La jeunesse de Tunis est au centre du nouveau film de Jilani Saadi. Une jeunesse éprise de modernité, mais toujours engoncée dans une culture passéiste, et qui sait difficilement concilier ces deux facettes de sa personnalité. Chronique fellinienne sans faux-semblants, Tendresse du loup brille grâce à un casting remarquable (notamment une prestation superbement nuancée d’Anissa Daoud) et au plaisir manifeste qu’a son réalisateur à jouer avec le numérique.
Tunis, un soir d’hiver. Stoufa fuit pour la énième fois de la maison familiale, où son père ne cesse de lui reprocher sa façon de vivre des plus indolentes. Il rencontre une bande d’amis qui jouent à tuer le temps, bière à la main. L’ivresse aidant, ils agressent verbalement Saloua, une jeune fille du voisinage, et finissent par la violer, alors que Stoufa tente, mollement, de les en empêcher. La jeune femme, escort-girl à ses heures, décide de se venger, et lorsqu’elle et ses amis retrouvent Stoufa, ils le battent, malgré ses protestations d’innocence. Humilié, Stoufa décidé à son tour de se venger…

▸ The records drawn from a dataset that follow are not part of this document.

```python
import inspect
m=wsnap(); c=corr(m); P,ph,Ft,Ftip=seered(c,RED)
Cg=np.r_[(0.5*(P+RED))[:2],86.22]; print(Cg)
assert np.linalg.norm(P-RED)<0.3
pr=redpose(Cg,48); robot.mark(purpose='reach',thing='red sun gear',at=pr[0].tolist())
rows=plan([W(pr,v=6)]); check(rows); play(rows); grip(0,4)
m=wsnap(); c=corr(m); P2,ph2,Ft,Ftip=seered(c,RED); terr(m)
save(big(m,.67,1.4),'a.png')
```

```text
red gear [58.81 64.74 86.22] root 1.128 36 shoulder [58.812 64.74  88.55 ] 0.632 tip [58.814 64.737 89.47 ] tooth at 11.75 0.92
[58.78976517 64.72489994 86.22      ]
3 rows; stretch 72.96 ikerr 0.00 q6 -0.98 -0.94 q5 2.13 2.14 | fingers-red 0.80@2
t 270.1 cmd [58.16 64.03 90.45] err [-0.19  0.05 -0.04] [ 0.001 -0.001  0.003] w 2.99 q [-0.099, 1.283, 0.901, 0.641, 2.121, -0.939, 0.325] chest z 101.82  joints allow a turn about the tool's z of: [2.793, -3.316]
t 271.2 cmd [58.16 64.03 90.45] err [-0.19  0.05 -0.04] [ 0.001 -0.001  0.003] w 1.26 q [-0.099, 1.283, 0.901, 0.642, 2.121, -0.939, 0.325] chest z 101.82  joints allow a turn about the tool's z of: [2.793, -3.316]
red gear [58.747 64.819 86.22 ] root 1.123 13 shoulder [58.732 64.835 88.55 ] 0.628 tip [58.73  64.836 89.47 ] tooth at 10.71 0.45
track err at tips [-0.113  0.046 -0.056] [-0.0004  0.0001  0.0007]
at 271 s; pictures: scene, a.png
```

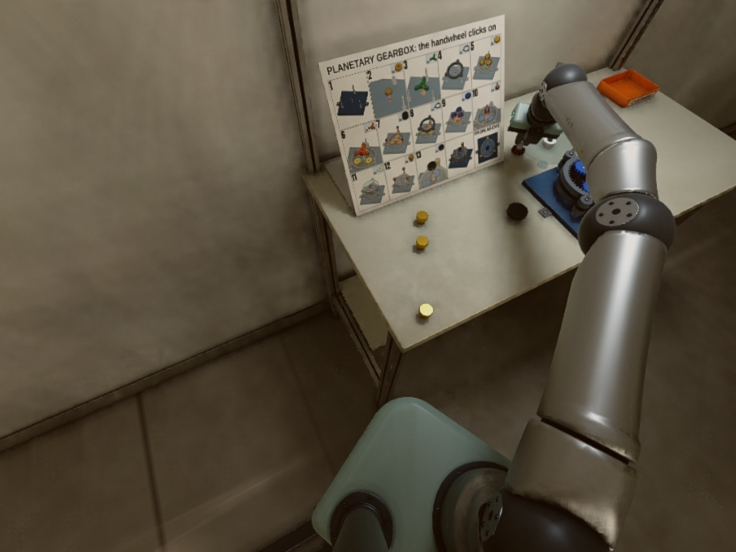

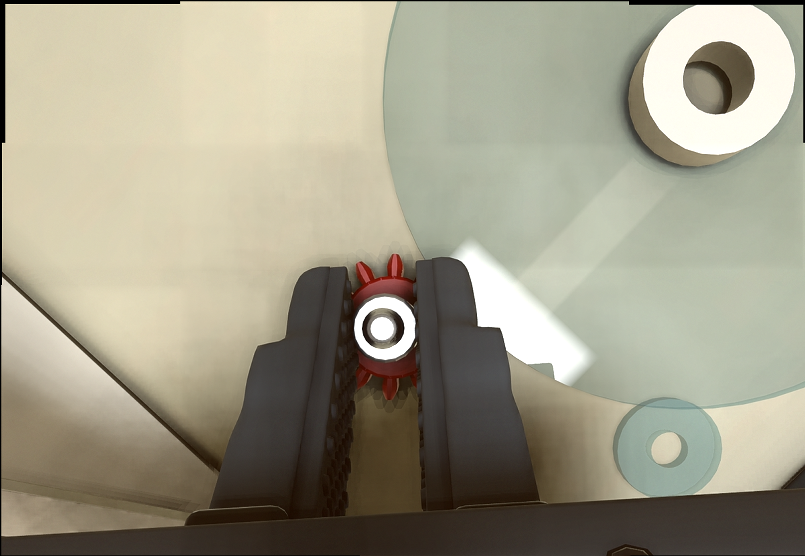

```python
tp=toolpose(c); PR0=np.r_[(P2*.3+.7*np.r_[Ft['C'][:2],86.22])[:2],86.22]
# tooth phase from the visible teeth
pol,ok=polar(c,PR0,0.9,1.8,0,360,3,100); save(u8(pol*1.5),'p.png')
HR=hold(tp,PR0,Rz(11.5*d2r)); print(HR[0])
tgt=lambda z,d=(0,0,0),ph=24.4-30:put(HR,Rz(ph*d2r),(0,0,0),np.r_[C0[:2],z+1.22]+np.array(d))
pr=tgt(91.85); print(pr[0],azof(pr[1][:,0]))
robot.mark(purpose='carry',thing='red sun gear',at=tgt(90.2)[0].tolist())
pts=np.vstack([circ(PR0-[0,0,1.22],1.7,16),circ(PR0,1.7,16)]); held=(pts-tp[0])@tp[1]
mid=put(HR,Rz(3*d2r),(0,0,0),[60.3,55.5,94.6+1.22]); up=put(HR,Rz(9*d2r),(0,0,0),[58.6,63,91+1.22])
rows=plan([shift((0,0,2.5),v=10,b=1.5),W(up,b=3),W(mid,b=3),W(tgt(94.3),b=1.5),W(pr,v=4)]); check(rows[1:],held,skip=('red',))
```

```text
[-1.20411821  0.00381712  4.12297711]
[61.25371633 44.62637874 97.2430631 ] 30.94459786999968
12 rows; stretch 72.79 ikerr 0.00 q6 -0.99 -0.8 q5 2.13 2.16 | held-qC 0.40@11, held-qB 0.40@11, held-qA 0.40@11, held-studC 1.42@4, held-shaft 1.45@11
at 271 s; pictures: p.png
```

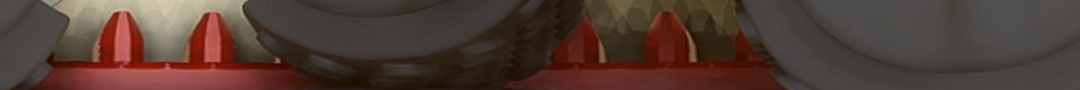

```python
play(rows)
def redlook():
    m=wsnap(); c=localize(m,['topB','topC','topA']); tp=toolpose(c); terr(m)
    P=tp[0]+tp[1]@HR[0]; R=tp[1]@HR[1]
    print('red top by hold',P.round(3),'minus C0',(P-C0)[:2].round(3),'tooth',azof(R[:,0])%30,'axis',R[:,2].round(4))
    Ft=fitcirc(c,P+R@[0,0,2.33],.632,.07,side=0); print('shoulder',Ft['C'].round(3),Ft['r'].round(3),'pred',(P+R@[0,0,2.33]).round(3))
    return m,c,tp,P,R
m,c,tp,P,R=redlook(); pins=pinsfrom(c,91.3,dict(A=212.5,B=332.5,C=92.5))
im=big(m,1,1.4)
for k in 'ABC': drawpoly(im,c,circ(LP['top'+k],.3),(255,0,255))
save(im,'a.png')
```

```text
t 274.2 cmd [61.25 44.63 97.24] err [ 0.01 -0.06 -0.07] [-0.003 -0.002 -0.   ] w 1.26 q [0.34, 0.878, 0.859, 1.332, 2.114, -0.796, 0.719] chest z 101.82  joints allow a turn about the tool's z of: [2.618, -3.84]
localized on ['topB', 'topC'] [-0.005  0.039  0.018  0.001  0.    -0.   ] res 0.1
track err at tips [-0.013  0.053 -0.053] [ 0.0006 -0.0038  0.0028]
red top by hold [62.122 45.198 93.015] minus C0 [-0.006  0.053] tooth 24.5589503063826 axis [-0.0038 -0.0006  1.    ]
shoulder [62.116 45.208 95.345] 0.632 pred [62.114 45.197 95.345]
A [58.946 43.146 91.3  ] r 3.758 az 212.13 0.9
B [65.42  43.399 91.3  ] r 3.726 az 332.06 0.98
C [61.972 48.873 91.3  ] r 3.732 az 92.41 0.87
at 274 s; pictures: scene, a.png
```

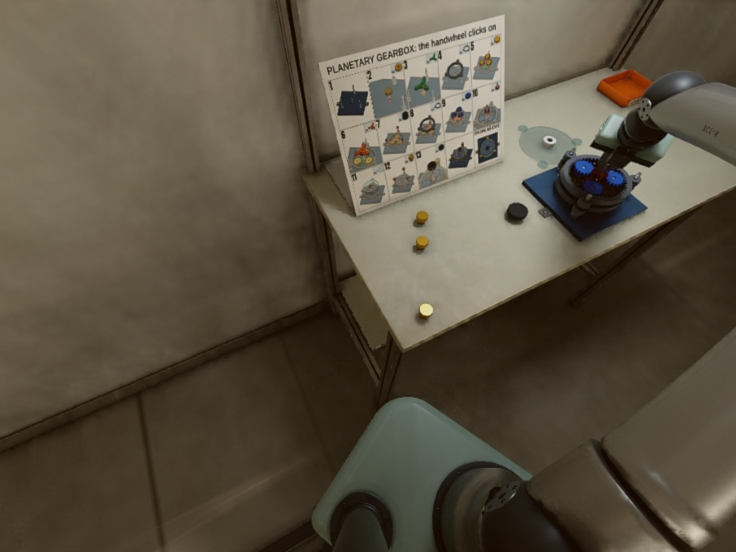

Partant de faits réels, le réalisateur et scénariste Jilani Saadi choisit de dépeindre avec Tendresse du loup la jeunesse contradictoire de Tunis. « Saloua et Stoufa représentent une partie de cette jeunesse tunisienne qui vit dans une dualité et même une schizophrénie. De l’extérieur, l’apparence est flatteuse, élégante, sexy, extravertie. Mais dès que l’on gratte cette apparence, on ne trouve que souffrance, contradiction, et culpabilité », avance t‑il dans sa note d’intention. Et de fait, les personnages dépeints par Tendresse du loup ne sont pas simples : Stoufa, avec ses tentatives fades de révolte contre l’ordre établi (son père, comme l’esprit de meute qui règne parmi lui et ses amis au moment du viol) ; Saloua, femme « libérée », battante, libre de son corps et de sa sensualité, et qui finit en même temps par avouer vouloir courber l’échine sous un joug masculin dominateur ; même les amis de Stoufa, qui s’avèrent avoir eux aussi leurs doutes, leurs faiblesses. Difficile dans ce cas de surmonter l’inconfort créé par les intentions véristes de Saadi : ni véritable héros, ni véritable méchant ne se dégage de Tendresse du loup, élégant oxymore qui souligne bien la dichotomie qui emprisonne ses protagonistes.
Visages, presque interchangeables finalement, de la société tunisienne, Saloua, Stoufa et les autres sont aussi une partie du visage de Tunis même, personnage à part entière de Tendresse du loup. Saadi inaugure avec ce film son utilisation du numérique, qui lui apporte une liberté telle qu’il se voit mal, aujourd’hui, tourner via un autre procédé. Cette liberté, il la met au service d’un portrait d’un Tunis nocturne encore une fois fellinien, tant la progression de son film évoque celle de La Dolce Vita. Autour d’une étonnante – et très belle – scène, qui voit un Stoufa inconscient et nu brinquebalé à travers tout Tunis, Saadi présente les visages d’une ville nocturne toujours plus onirique, et qui finira par se résumer à une chambre isolée du monde, dans laquelle les deux protagonistes se confronteront. On ressent, au passage de la caméra, le désir de montrer une ville aimée, malgré tous ses défauts.
Car Saadi choisit de ne jamais juger, ce qui fait la difficulté et la grande force de son récit. Entre la lâcheté rêveuse de Stoufa et le cynisme matérialiste de Saloua, Tendresse du loup n’est finalement qu’un portrait de la fragilité d’une jeunesse dont la perte de repère s’exprime avant tout dans son incapacité à se figurer en héros – une problématique qui interpelle aussi, évidemment, l’univers cinématographique.